The answer to both of these questions is that there is no built in database role that allows this kind of access.  The db_datareader role would provide access to see tables and views, but not to see the DDL code behind those objects, and it wouldn’t allow a user to see stored procedures or functions at all.  The ddladmin database role would provide access to see the objects, but also to change them as well, which is not the intent here.  To accomplish the desired result of this type of request requires that a new database role be created. 

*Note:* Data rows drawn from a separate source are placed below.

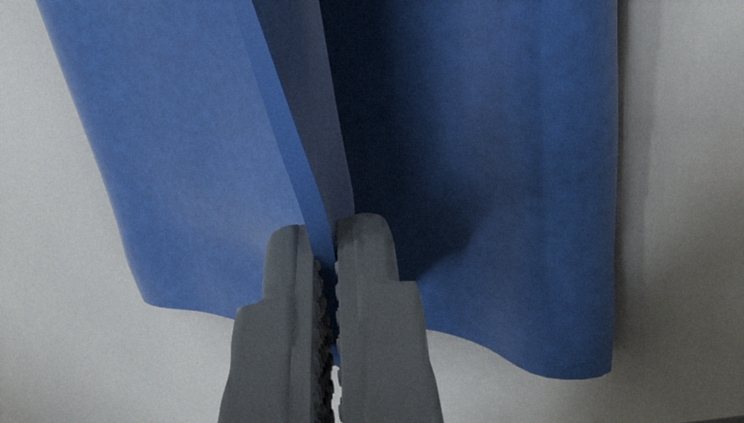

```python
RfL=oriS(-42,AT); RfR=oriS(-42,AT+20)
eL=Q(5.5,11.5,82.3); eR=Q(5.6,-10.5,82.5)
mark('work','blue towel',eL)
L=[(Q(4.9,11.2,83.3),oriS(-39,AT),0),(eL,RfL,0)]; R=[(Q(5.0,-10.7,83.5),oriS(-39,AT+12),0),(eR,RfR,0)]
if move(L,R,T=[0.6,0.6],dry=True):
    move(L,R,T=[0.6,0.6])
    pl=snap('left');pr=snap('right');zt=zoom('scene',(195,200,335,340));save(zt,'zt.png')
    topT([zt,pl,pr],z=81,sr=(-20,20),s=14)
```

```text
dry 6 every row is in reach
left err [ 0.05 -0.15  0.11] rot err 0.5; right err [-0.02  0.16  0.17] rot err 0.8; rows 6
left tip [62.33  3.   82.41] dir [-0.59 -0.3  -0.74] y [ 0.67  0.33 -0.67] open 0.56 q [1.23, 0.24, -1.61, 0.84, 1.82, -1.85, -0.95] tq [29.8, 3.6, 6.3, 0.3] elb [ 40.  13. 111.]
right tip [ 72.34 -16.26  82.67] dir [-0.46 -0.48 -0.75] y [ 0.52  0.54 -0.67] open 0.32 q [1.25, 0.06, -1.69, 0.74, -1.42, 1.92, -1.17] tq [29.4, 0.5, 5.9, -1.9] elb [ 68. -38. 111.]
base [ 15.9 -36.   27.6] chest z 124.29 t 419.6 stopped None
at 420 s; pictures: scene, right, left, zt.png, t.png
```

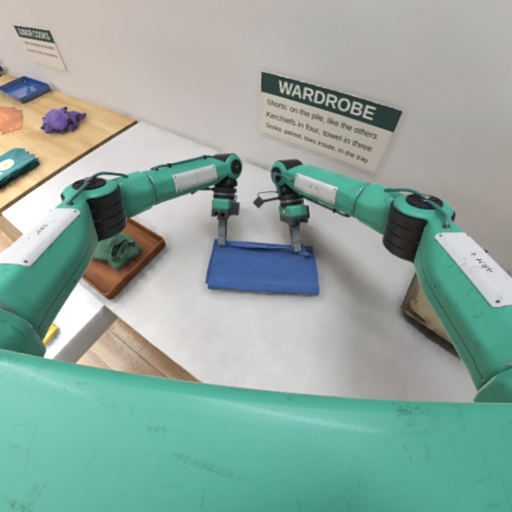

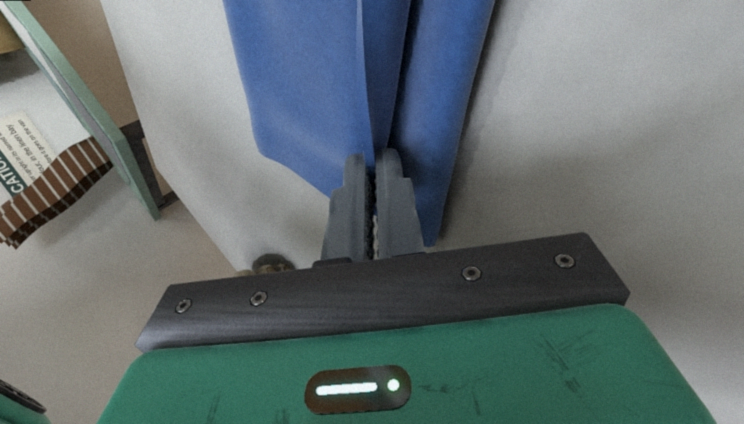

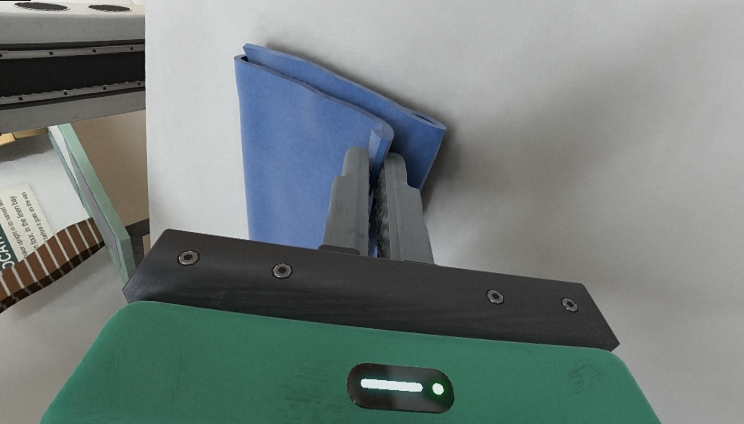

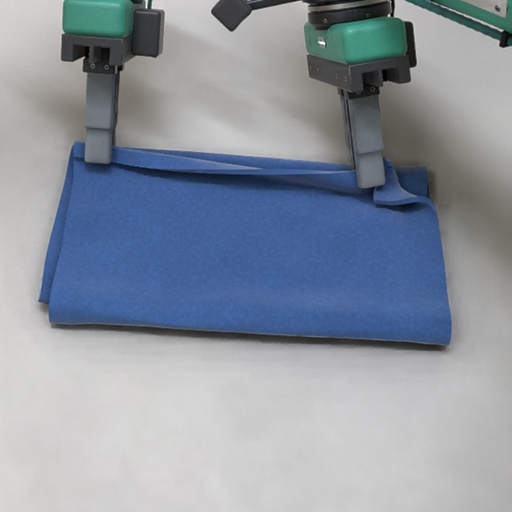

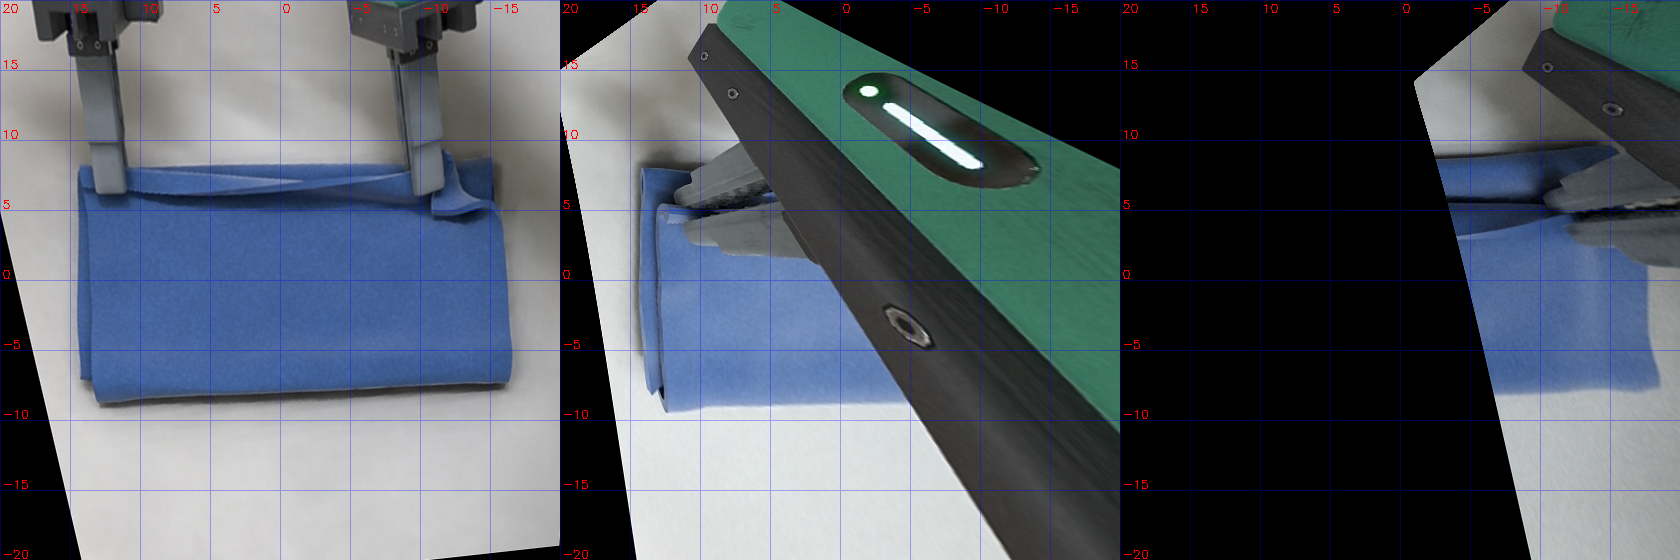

To demonstrate this, lets create a test database with a couple of objects in it:

create database test
go
use test
go
create table test (rowid int identity)
go
create view testview
as
select rowid
from test
go
create procedure testproc
as
begin
select * from test
end
go
create function testfunction(@rowid int)
returns int
as
begin
declare @retval int
select @retval = rowid
from test
where rowid = @rowid
return(@retval)
end
go

Then we’ll create a test database user and assign that user to the db_datareader role in the test database.

USE [master]
GO
CREATE LOGIN [Test] WITH PASSWORD=N'test'
GO
USE [test]
GO
CREATE USER [Test] FOR LOGIN [Test]
GO
USE [test]
GO
EXEC sp_addrolemember N'db_datareader', N'Test'
GO

Then we’ll login to Object Explorer with the Test account and the only objects that can be seen are the tables and the view:

image

If you try to view the definition of the table it will succeed, however, if you try to script the definition of the view, an error will result:

image

To provide access to the Test login to view the Stored Procedure and Function, as well as to script the objects along with the view, we’ll need to create a user defined database role and GRANT that role the VIEW DEFINITION permission on the dbo Schema in the Test Database.

use test
go
CREATE ROLE [ddl_viewer]
GO
GRANT VIEW DEFINITION ON SCHEMA ::dbo TO ddl_viewer
GO

Then we’ll add the Test user in the database to the ddl_viewer role in the database:

USE [Test]
GO
EXEC sp_addrolemember N'ddl_viewer', N'Test'
GO

With this in place if we refresh the Object Explorer view for the database we’ll see that the Test user can now see all of the objects in the database:

image

In addition to this, the user can script out any object to see the definition of the object, but they can not execute any of the stored procedures or call any of the functions in the database directly.

image

Having a database role that allows users to view objects and DDL definitions in a database can be a valuable addition in SQL Server for a number of reasons.  For development based environments it allows support developers to ensure that the appropriate code has been released into production environments to support post release implementations.  For report writers, it allows them to validate that the version of a view that exists in Development matches that of production, and when using tools such as Data Dude or SQL Compare, it allows non-DBA’s to compare schema’s between production and test/development databases.

Published Wednesday, August 04, 2010 11:47 PM by Jonathan Kehayias

Comments

 

Ben Thul said:

I think that you can leave out the "on schema::dbo" in the grant statement and get everything in the database.